The first observation concerns delving into the future of the regime in Syria. Has Abdul Halim Khaddam decided to initiate internal discussions on this issue, publicly declaring it after the matter has been extensively discussed within closed political circles? The second observation is related to the “alternative,” which raises a question suggested by Khaddam’s remarks in brief: Does the “former Vice President” want to imply that the possibility of an internal Syrian “alternative” is possible within the regime itself? This would spare Syria from another Iraqi experience, which the West does not want now, and the Arabs, in general, reject.

The third and final observation concerns the “innocence and independence” of Mr. Abdul Halim Khaddam’s initiative. It cannot be overlooked that the “screen” that aired his speech has a well-known Arab reference, and the French space that hosted its transmission is not a neutral space!

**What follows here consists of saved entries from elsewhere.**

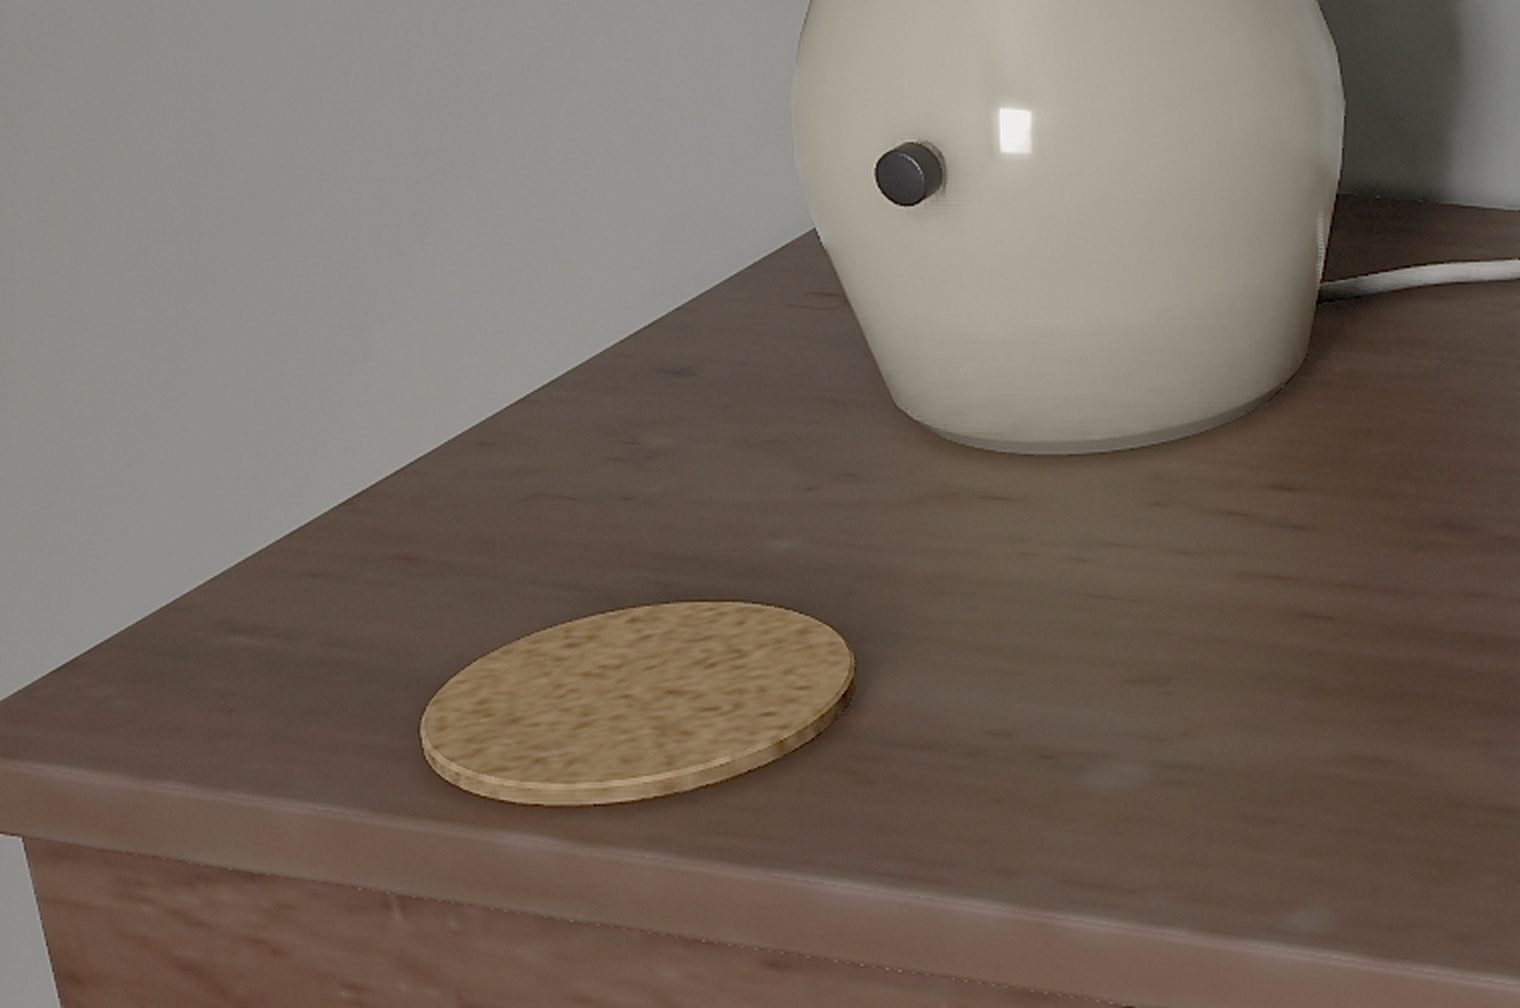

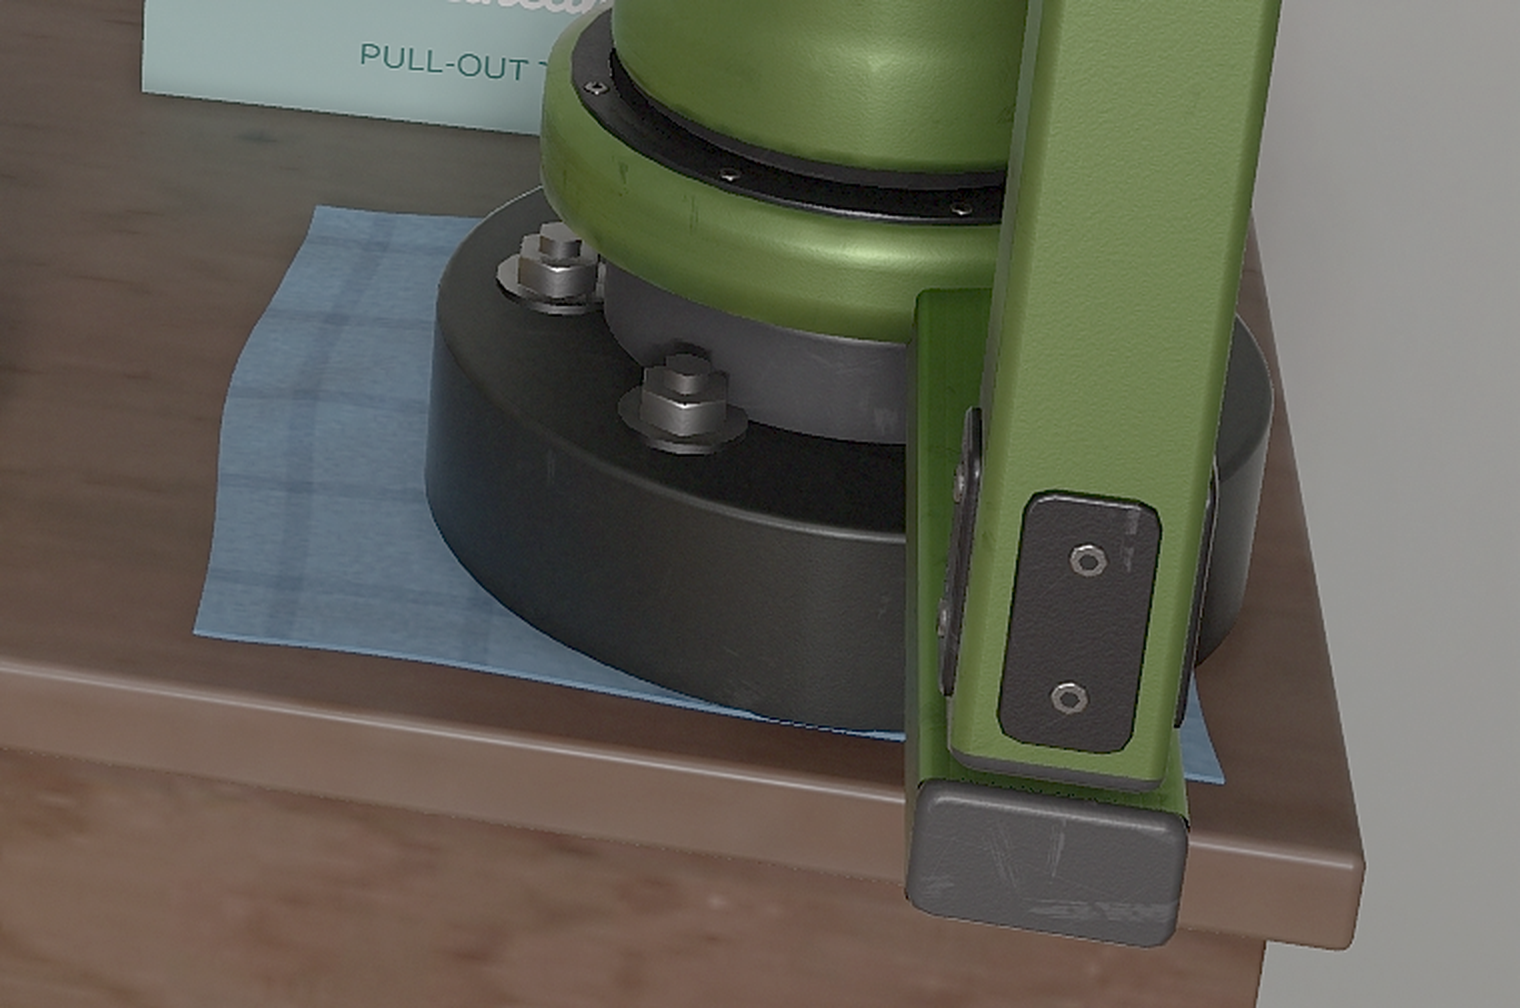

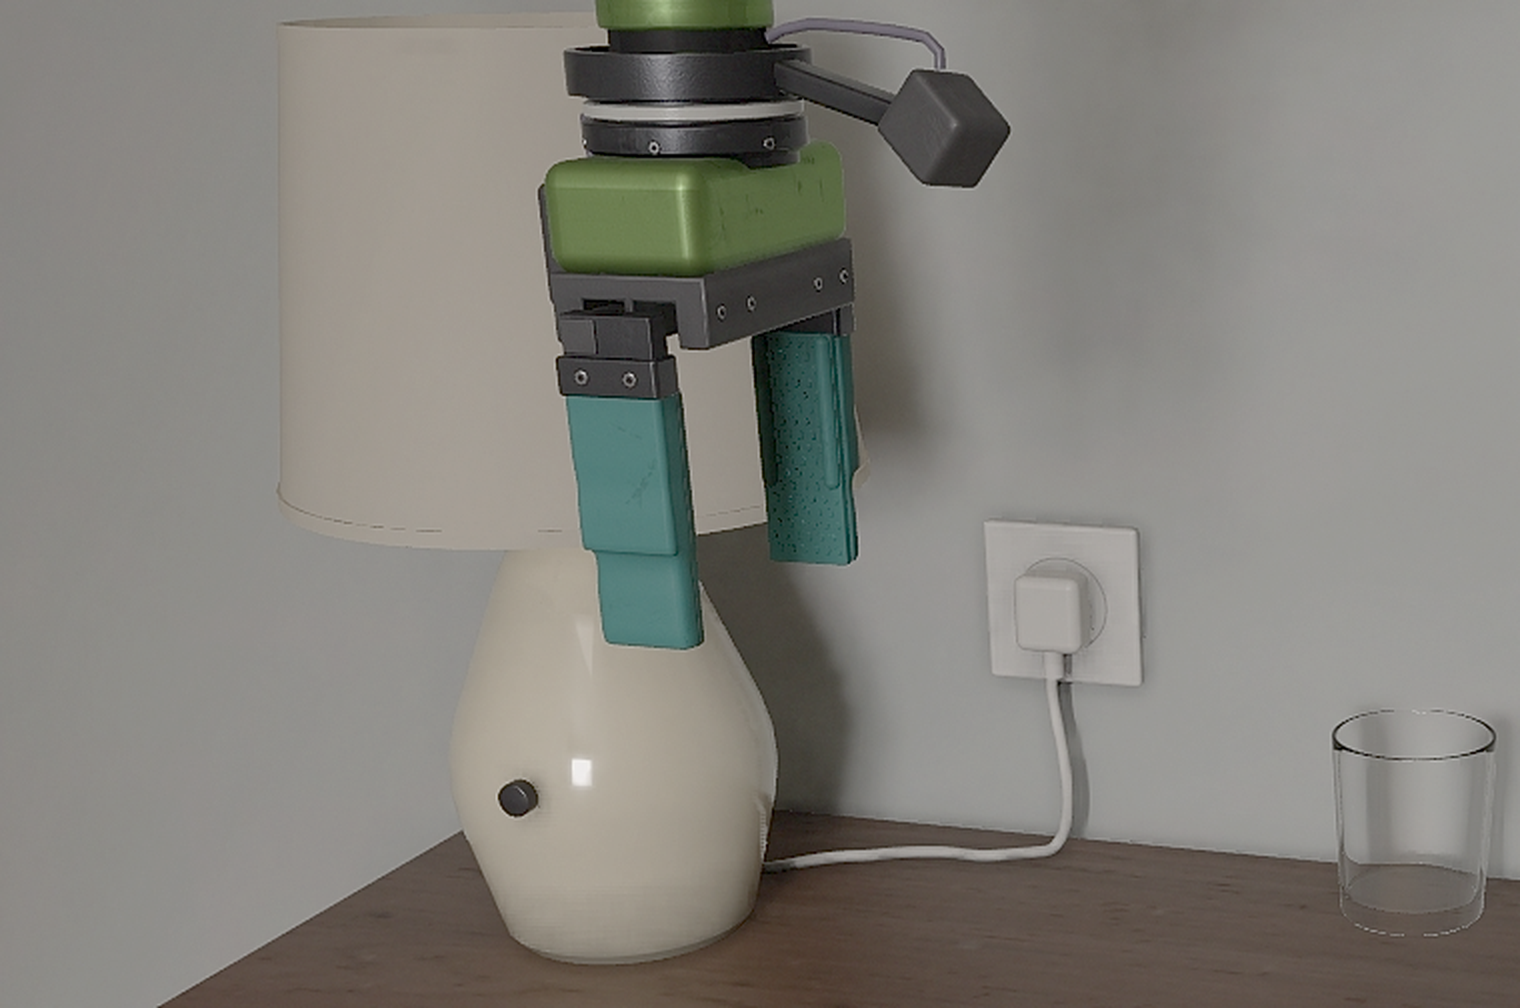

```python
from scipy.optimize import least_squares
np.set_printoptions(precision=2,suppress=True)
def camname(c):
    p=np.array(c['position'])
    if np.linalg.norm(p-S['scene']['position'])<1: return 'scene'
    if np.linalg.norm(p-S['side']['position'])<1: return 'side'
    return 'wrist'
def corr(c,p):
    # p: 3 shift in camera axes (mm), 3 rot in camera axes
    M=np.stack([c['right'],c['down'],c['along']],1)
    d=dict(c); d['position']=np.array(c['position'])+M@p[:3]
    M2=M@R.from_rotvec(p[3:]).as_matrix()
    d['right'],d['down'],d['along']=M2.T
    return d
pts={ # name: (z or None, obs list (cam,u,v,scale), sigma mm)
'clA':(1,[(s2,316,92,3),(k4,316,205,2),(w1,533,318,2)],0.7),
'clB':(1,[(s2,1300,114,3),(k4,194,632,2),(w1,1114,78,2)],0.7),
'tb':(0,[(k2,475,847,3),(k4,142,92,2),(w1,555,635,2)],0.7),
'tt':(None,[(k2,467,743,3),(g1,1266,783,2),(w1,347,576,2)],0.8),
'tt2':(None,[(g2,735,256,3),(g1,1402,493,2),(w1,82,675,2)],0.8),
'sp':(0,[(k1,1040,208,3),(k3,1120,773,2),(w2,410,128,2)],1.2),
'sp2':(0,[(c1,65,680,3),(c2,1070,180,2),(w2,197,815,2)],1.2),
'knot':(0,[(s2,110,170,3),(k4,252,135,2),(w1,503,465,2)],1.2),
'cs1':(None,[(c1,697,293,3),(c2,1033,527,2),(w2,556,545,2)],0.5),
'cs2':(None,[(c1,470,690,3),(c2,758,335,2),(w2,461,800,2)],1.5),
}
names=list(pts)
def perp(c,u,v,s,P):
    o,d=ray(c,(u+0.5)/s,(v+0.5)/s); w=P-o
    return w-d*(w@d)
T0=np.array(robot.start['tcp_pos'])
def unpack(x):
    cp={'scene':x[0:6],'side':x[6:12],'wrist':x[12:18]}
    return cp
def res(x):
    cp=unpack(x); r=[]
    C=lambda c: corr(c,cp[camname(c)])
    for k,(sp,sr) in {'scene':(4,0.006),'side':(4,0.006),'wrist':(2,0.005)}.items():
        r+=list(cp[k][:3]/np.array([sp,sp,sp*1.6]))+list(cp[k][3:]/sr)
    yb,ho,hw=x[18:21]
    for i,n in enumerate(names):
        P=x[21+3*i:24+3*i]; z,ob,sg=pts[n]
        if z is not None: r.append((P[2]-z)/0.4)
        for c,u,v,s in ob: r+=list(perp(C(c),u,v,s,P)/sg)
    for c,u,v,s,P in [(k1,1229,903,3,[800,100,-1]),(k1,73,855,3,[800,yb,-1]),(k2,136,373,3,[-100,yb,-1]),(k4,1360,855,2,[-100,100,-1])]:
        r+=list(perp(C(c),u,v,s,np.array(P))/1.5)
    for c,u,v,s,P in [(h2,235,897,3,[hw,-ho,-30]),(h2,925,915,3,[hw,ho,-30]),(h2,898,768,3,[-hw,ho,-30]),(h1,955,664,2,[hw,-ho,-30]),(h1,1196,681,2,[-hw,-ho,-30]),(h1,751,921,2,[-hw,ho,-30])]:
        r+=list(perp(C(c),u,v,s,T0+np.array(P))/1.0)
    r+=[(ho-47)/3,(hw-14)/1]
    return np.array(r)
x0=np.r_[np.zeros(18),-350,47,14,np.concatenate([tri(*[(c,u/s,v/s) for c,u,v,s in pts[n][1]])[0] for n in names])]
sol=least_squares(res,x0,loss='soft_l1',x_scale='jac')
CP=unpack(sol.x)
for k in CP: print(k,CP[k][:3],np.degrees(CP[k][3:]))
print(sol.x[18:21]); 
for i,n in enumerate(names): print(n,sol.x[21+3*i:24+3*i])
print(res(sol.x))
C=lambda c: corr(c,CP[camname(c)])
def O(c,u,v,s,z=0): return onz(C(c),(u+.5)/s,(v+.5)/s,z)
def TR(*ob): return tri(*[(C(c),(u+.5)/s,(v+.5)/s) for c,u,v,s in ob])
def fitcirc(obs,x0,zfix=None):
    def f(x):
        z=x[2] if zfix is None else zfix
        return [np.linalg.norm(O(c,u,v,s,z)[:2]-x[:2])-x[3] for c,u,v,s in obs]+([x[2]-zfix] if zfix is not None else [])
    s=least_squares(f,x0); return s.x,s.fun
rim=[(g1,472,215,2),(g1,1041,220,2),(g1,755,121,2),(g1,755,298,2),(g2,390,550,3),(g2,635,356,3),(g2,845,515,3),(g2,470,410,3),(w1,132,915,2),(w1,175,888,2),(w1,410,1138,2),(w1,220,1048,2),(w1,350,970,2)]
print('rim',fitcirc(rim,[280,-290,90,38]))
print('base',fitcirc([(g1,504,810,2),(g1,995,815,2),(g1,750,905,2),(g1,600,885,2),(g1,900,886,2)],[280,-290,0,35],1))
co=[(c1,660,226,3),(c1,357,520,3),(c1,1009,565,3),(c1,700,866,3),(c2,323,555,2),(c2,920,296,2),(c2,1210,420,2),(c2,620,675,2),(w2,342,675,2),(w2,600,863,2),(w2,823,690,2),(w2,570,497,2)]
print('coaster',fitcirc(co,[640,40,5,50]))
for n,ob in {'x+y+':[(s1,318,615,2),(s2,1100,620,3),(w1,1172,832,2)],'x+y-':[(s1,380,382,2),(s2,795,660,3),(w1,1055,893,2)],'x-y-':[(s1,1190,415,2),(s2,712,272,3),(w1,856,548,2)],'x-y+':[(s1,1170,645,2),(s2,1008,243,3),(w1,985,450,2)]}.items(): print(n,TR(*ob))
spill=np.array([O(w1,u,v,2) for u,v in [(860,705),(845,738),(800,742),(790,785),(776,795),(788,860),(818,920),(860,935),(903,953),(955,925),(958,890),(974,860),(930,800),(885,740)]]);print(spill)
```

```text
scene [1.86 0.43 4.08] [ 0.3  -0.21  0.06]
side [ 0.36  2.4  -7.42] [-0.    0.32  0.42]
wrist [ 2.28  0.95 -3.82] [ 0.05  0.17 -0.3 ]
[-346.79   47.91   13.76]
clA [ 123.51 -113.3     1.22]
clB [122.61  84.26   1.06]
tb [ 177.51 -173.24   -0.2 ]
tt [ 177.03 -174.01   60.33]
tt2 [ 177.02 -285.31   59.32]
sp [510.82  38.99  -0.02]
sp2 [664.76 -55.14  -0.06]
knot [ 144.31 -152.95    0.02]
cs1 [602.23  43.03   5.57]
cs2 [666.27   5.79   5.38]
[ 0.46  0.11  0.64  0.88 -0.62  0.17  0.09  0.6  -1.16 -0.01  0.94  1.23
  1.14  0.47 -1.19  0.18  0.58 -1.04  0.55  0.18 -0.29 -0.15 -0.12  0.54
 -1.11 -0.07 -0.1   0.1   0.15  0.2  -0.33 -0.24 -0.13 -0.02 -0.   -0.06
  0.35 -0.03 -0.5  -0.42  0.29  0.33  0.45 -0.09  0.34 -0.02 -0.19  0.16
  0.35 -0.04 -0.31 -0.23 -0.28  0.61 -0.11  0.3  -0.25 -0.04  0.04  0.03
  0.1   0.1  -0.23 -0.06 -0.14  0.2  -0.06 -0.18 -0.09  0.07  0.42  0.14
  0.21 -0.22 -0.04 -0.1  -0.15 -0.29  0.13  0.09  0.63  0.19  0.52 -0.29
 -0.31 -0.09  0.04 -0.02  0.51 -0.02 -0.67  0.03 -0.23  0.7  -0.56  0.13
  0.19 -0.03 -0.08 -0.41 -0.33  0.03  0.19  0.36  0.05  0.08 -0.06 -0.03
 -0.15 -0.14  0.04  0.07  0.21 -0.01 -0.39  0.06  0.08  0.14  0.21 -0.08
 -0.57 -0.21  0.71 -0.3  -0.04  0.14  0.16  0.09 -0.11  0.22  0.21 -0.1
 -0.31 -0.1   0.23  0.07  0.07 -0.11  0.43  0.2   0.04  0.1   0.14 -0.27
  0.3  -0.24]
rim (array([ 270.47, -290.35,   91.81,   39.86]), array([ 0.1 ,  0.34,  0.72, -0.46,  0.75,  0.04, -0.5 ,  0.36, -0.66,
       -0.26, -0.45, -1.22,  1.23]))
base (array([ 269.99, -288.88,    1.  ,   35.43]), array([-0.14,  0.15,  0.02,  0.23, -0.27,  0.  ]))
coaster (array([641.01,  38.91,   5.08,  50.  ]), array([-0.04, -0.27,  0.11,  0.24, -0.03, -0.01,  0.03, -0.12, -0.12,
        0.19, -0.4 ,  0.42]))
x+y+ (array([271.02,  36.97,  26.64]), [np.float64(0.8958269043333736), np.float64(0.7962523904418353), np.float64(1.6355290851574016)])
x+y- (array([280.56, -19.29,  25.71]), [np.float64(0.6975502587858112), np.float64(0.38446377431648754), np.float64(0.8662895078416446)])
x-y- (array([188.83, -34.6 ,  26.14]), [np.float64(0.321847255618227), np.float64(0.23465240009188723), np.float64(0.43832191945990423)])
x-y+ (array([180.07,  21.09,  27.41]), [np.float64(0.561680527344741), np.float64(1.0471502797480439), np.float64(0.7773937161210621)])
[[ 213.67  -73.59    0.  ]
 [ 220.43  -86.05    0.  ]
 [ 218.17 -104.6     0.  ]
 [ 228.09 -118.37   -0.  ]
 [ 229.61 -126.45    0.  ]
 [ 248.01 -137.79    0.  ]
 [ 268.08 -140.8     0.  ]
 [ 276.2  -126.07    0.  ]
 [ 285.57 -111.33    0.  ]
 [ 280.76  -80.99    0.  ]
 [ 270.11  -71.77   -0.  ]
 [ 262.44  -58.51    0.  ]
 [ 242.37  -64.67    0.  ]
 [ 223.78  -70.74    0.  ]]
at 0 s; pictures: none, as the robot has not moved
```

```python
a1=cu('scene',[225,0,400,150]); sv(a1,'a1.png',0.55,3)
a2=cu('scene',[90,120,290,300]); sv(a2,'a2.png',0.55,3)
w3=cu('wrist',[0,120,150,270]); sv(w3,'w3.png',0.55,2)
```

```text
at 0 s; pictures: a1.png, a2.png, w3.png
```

Between Syria and Lebanon, from one homeland to another, Abdul Halim Khaddam moves with the agility of an expert and a connoisseur. He is the “son of the regime” and one of the key architects of its policies, not discounting the fact that he admitted being part of the team “dominating” Lebanon. This requires investigating the topics he raised, and whether they are true or not. Thus, the benefit is achieved by the weight of the meanings intended by the “former Vice President,” and perhaps it alleviates some of the weight derived from it, easing the burden suffered by both Syria and Lebanon.